それでも時間がたつとまたあれこれ考えてしまい、また忘れてしまい、心がしんどくなっていきました。だからまたお参りをして、何度も何度も何度もわからせていただきました。
      
そうやって、1年、5年、10年かけて、ちょっとずつ、ちょっとずつ、「神様が自分のことを可愛がってくださっている」ということを悟らせていただいて、16年の月日が流れました。今では、私の中に、神様の温かな灯りが確かにともり、もう二度と消えることも、薄れることも無いのでございます。
  
  

   
  
教師となった今、私はここ平戸教会のお広前を守らせていただくようになり、心に深い傷を抱えた方がひとり、またひとりと、お参りをされるようになりました。私は、初めてお参りされた方にこの御本『ひとりぼっちということー心の病からの助かり』をお手渡しさせていただいております。氏子の参拝が続いていくことを祈りながら、祈りながら。
御本を読まれた氏子は口を揃えてこう言います。「私のことが書いてありました」と。
       
御本の27ページにこうございます。
『ただ、はっきりと言えることは、この「ひとりぼっち」という感覚が、たましいを傷つけ、その結果として人の言動を含めたいのちの活動を不安定にさせて、逆に「わたしはひとりぼっちではないのだ」という安心感が、たましいを癒し、その結果としていのちが整っていくことになるのだということです』
     
この、私が抱えていた「ひとりぼっち」に、信心の師匠である津田昇平先生と神様は、数千時間、数万時間とお取次の中で向き合ってくださいました。
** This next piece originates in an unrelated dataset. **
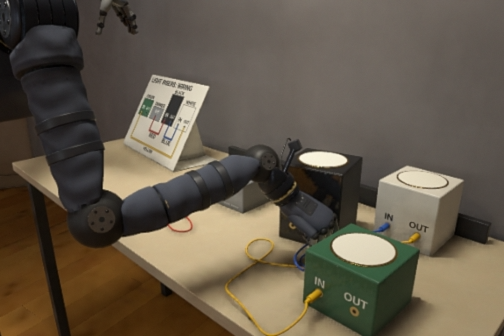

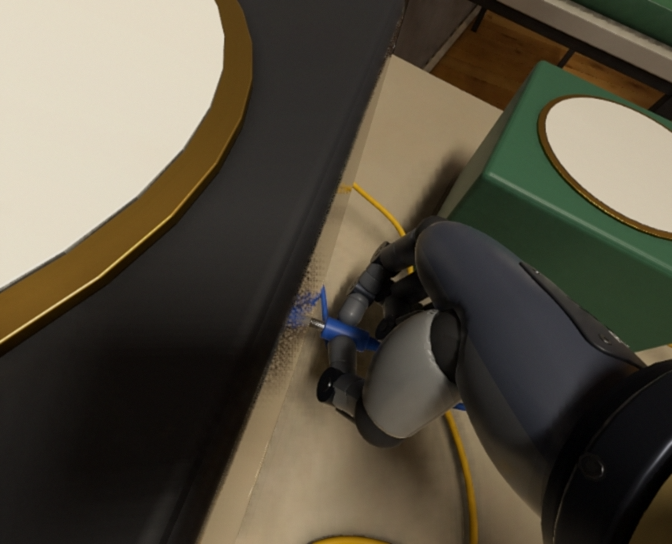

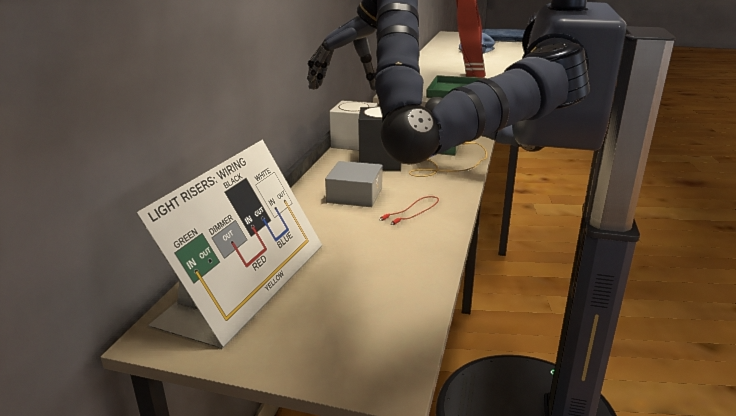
これは、私にとって幸せ以外の何物でもございません。この感動を、この幸せを、次は私の氏子にお取り次ぎをさせていただくべく、ここからも、氏子のたましいの救済に命をかけさせていただきたい、なんとか、苦しんでいる氏子のためにお育ていただきたい、と願っております。
  
神様、金光大神様、ありがとうございました。